Friday, July 11, 2014

The Invoking - Review - #GhostStories / #HorrorFilms


The Invoking (2013) **1/2
D: Jeremy Burg
C: Trin Miller, D'Angelo Midili, Brandon Anthony, Andi Norris, Josh Truax

Plot Synopsis: After inheriting a house from the family she never knew, Samantha Harris (Trin Miller) and three friends head to rural Sader Ridge to inspect the property. Soon after arriving, Sam begins to experience horrific visions of savage brutality and unspeakable evil. Plagued by the sinister forces closing in around her, Sam descends into a waking nightmare when the demons from her past refuse to stay buried any longer. 

Review: In The Invoking, a group of friends gather at an isolated farmhouse. From the get go, nothing quite seems right. At first, it's subtle. There's no hot water. Then it progresses to a friend mysteriously disappearing. Then one of the main characters starts to see things that aren't there. And there's the caretaker. On the surface, he seems like a decent guy. He's willing to help out whenever needed, but something about him seems off. 

As the story progresses, one character's insecurities causes friction amongst the group. Another character's past misdeeds come back to haunt them. And as all of this is happening, some back story involving the house and one character's now deceased parents is revealed. Turns out the place has had its share of trouble. The story being told here is always intriguing. The film gives you just enough that you wonder what is going to happen next, but not so much that the film becomes predictable.

Is it the stress that the characters are enduring causing things to boil over? Is one character's sudden recollections of the past manifesting into something insidious? Are the events of the present causing the events of the past to intersect with one another? Or is it the other way around? Or could it just be something supernatural going on? Instead of using cats that jump out of nowhere or loud thuds to scare the audience, the film creates tension from a place that is more truthful by using the behavior of its own characters and there anxiety of being isolated, in the middle of nowhere.

On the performance front, every one is solid right down the line. The actors make you believe in the emotions that the characters are experiencing and as a result, I believed in what was happening in the film. Trin Miller provides a solid foundation for the film. Her performance is the glue that holds this together and keeps you present in what's happening. D'Angelo Midili exudes just the right balance of relatability & menace. This could potentially be a breakout role for him.
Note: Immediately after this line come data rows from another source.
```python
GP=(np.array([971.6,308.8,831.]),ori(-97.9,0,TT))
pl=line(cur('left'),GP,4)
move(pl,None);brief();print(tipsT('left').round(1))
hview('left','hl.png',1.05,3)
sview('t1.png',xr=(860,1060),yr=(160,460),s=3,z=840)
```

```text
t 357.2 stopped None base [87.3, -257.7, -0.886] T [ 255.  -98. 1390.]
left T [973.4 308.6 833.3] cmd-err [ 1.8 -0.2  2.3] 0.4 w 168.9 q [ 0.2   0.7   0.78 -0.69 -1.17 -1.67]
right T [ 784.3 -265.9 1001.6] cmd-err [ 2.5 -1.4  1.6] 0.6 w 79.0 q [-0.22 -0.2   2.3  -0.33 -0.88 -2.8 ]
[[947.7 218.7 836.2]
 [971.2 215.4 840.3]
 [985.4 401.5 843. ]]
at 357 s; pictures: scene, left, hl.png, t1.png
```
It's not until towards the very end that the film missteps. It's one of those endings where the audience is supposed to be cued into some surprise, some big revelation. Just one problem. I was never exactly sure what that big surprise or revelation was. I think I have an idea of what it was that they were trying to go for, but I'm not exactly sure. For a film that comes across as real and authentic, it's not until this moment that the film feels false.

The Invoking might not be able to sustain itself all the way till the end, but the film actually takes the time to establish an atmosphere that becomes so intense, in such a tangible way, that you could cut it with a knife. We might not know what it is that we should be scared of (until the film starts revealing itself), but we (as an audience) know that we should be scared. [Not Rated] 83 mins.